So far, you have learnt how to set up the AWS CLI on EC2 instance to perform queries on a database, which is the S3 bucket in this case. You have learnt how to create databases in Hive.

Now, you will learn how to create tables in Hive. There are two types of tables in Hive, which are as follows:

  • Internal tables
  • External tables

Let’s listen to Vishwa and try to understand the basic difference between the two types of tables.

So, let us summarise all that you learnt from the video:

  • Creation of tables: When you create a table in Hive, it is an internal table by default. To create an external table, you need to explicitly use the keyword “EXTERNAL” while writing the query to create the table.
  • Internal table vs External table: The basic difference between internal and external tables is that when you create an internal table, Hive is itself responsible for the data, and it takes control of the entire life cycle of the metadata as well as the actual data itself. 

In contrast, when you create an external table, Hive is responsible for taking care of only the schema of the table. It does not take care of the actual data.

You will get a clear understanding of internal and external tables when you drop the tables.

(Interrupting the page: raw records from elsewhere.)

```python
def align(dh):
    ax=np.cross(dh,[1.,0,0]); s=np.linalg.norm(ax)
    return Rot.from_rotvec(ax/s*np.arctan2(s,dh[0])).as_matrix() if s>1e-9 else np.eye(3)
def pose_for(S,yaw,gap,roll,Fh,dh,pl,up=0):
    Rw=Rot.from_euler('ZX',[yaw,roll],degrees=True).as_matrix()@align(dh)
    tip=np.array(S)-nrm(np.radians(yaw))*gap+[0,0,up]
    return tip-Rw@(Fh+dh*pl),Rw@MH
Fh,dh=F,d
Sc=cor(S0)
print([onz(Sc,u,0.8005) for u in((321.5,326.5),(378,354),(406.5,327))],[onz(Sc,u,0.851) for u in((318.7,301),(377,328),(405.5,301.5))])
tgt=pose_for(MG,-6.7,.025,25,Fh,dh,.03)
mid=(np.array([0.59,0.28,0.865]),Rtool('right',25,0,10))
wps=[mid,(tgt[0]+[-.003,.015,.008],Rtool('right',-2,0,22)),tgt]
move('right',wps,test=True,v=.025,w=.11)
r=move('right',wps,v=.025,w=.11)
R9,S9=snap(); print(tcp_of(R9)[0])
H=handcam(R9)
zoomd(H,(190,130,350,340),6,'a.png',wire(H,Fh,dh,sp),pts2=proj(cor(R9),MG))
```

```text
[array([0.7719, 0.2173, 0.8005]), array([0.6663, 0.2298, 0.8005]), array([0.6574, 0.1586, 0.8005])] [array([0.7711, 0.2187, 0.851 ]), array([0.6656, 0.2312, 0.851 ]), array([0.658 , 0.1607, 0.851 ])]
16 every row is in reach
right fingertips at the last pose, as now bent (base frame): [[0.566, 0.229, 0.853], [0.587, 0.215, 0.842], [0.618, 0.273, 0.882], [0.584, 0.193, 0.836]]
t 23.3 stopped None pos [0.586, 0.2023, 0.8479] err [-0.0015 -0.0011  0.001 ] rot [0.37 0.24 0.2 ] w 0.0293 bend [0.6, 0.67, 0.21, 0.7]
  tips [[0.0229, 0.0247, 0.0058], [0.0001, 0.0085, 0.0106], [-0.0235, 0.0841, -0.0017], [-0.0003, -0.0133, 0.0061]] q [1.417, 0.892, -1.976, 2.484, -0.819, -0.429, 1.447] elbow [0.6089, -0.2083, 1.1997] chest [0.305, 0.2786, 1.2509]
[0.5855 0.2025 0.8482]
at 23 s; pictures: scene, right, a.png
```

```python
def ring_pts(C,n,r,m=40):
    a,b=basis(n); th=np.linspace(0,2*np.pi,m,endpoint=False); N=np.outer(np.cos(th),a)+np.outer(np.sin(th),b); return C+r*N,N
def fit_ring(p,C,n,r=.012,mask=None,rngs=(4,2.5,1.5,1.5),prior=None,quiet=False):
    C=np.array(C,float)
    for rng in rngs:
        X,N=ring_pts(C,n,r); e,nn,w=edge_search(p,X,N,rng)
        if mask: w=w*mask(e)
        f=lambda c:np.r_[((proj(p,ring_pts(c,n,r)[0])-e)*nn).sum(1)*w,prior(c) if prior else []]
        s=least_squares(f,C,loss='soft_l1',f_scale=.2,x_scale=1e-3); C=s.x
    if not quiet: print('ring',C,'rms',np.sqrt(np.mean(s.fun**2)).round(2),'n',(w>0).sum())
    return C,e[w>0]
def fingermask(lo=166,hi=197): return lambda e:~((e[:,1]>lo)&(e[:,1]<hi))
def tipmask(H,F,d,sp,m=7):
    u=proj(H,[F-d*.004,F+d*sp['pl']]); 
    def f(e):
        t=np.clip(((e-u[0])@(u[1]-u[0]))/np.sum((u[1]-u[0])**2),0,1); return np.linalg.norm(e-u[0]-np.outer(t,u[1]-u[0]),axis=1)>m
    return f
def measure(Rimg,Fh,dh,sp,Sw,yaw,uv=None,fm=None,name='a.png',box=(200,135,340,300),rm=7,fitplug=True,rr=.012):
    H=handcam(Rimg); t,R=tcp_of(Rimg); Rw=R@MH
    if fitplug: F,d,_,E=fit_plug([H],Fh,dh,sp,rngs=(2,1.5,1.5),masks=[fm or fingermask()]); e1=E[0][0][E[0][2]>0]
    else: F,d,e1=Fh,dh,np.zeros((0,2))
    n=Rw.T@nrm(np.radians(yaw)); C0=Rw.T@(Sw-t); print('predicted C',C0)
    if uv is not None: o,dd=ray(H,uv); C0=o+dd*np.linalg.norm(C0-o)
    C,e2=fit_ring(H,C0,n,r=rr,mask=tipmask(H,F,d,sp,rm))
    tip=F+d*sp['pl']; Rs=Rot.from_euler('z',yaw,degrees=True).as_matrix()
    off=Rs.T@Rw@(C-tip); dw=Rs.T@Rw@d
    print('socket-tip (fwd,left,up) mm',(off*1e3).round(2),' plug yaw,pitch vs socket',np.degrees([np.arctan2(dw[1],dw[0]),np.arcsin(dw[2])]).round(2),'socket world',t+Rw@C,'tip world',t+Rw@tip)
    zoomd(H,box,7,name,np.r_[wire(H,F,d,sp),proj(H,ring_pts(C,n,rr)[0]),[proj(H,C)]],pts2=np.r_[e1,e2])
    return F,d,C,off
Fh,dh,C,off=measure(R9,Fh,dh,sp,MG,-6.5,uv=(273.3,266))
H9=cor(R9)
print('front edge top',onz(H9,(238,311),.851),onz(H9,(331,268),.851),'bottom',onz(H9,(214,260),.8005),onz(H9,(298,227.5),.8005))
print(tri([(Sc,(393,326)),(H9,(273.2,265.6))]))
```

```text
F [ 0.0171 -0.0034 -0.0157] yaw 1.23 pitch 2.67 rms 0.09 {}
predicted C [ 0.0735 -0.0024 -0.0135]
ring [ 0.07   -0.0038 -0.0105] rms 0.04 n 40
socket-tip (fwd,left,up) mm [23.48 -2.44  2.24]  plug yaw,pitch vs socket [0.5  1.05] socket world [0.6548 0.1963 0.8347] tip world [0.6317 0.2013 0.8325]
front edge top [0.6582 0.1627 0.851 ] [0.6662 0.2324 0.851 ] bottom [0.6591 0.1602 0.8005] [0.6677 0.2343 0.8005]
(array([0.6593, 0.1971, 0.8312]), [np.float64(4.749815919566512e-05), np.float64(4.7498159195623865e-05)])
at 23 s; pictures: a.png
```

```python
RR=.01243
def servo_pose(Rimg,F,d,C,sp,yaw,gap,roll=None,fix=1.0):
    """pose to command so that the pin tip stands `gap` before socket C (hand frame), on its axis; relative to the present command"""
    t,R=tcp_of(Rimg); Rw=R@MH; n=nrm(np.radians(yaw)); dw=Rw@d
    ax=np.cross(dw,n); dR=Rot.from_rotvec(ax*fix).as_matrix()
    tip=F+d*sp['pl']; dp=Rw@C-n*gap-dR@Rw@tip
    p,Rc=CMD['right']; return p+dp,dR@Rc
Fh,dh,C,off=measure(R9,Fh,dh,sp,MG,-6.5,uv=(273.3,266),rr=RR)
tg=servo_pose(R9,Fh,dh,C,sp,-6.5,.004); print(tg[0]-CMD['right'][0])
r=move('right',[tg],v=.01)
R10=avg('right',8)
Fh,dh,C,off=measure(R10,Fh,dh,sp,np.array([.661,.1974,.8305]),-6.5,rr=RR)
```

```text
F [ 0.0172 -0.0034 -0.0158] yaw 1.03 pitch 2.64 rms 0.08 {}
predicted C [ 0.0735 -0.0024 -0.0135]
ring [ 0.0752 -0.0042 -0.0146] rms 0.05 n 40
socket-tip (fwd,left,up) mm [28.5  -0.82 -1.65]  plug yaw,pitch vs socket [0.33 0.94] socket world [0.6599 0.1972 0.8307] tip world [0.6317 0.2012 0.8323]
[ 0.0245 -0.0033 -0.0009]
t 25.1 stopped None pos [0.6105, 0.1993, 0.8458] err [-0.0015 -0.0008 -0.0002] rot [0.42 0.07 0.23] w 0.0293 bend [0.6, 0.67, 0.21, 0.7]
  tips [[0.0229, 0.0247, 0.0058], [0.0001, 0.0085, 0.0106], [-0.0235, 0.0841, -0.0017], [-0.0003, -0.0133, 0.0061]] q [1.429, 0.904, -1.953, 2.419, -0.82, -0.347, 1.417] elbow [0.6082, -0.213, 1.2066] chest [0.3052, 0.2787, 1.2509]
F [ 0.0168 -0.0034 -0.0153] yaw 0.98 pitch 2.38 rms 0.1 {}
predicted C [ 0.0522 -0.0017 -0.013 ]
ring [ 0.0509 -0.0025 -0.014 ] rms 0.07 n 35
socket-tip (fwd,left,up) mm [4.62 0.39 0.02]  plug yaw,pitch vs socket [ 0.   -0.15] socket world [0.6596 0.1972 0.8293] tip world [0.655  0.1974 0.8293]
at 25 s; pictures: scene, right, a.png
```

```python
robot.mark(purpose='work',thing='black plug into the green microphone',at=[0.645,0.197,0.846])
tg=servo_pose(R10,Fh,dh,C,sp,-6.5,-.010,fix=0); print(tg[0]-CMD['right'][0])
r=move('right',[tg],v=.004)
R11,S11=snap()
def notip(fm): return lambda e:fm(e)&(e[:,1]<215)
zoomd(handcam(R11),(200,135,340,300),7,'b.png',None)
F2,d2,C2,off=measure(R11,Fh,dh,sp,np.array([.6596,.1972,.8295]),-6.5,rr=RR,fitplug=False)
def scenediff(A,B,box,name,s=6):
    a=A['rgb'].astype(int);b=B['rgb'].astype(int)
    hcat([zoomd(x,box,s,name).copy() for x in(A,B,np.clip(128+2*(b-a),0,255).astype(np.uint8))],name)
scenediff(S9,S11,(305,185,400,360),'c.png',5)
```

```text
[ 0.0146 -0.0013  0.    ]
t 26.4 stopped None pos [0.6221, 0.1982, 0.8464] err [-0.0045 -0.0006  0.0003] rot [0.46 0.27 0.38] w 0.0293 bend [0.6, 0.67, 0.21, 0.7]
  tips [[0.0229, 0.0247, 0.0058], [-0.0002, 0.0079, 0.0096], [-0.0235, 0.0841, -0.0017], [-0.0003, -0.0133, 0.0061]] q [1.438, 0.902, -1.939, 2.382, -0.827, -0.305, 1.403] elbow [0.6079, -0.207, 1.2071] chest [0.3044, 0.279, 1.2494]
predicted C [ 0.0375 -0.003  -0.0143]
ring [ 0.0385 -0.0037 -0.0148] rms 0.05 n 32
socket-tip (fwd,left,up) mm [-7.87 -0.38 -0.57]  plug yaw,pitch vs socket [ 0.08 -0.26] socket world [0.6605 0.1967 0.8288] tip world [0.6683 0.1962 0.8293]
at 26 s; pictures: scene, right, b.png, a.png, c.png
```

When you apply the drop command on an internal table, the entire metadata available in the metastore, as well as the actual table data that is present in the HDFS, gets deleted.

However, when you apply the drop command on an external table, the entire metadata available in the metastore gets deleted but the actual table data available in the HDFS remains intact there.

You will get a clear understanding of internal and external tables when you watch the practical demonstration in the upcoming videos.

  • When to use INT/EXT tables: Suppose a particular table is very common and is useful for other applications as well. In such a case, it is preferable to use an external table, because when you drop the table, the data would remain intact in the HDFS, and it can be used by some other applications. However, when you drop an internal table, the schema, as well as the table data, gets deleted and it becomes unavailable for other applications as well.

Now, let us come to the next part where you will learn how to create tables in Hive in a predefined database.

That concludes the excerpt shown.